In connection with the Company’s conversion from a limited liability Company to a corporation on April 30, 2008, the Company issued 44,862,500 shares of common stock to the founding member and issued 291,000 shares to certain employees, based on their respective percentage interests prior to conversion.
Between April 30, 2008 and September 30, 2008, the Company issued 111,000 shares of common stock at $0.50 per share for aggregate gross proceeds of $55,500.
5. Benefit Plan
The Company adopted a defined contribution 401(k) plan (the “Plan”) covering substantially all employees that meet certain age and service requirements. Employees may contribute up to 80% of their compensation per year (subject to a maximum limit by federal law). The Plan allows for employer matching; however, no employer matching or other contributions have been made.

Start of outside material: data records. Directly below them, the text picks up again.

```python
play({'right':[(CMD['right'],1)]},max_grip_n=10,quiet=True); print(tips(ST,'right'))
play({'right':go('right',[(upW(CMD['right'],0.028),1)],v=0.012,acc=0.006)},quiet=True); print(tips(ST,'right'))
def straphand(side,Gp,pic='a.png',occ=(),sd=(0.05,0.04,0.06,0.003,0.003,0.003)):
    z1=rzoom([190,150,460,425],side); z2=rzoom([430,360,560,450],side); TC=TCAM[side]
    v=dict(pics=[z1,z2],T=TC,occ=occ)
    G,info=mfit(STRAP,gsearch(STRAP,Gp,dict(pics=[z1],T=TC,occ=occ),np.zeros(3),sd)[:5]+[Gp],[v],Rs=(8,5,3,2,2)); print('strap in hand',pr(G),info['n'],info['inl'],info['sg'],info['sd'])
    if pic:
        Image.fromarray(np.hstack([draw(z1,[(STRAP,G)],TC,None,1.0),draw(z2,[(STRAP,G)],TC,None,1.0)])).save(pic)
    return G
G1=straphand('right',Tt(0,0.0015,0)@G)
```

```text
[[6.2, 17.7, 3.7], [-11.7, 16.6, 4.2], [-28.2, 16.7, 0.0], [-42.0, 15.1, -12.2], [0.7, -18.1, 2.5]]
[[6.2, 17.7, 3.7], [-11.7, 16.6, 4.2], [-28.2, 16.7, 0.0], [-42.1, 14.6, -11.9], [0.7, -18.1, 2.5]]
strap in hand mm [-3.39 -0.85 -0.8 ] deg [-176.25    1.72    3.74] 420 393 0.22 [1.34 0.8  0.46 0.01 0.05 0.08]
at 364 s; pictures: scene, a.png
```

6. Related Party Transaction
On June 30, 2008, the Company purchased office and lab furniture and equipment from a stockholder at a total cost of $87,450. The stockholder financed the equipment with a note agreement that that is secured by the assets purchased. The note bears interest at 14% per annum and is due on December 31, 2008. In the event the Company is unable to repay the note when it matures, the note holder has the option to be repaid with common stock with piggyback registration rights. The number of shares to be issued would be equal to the outstanding principal plus accrued and unpaid interest divided by 80% of the average stock price 30 days prior to maturity. Interest expense during the three and nine months ended September 30, 2008, each totaled $3,122 and was added to the note balance.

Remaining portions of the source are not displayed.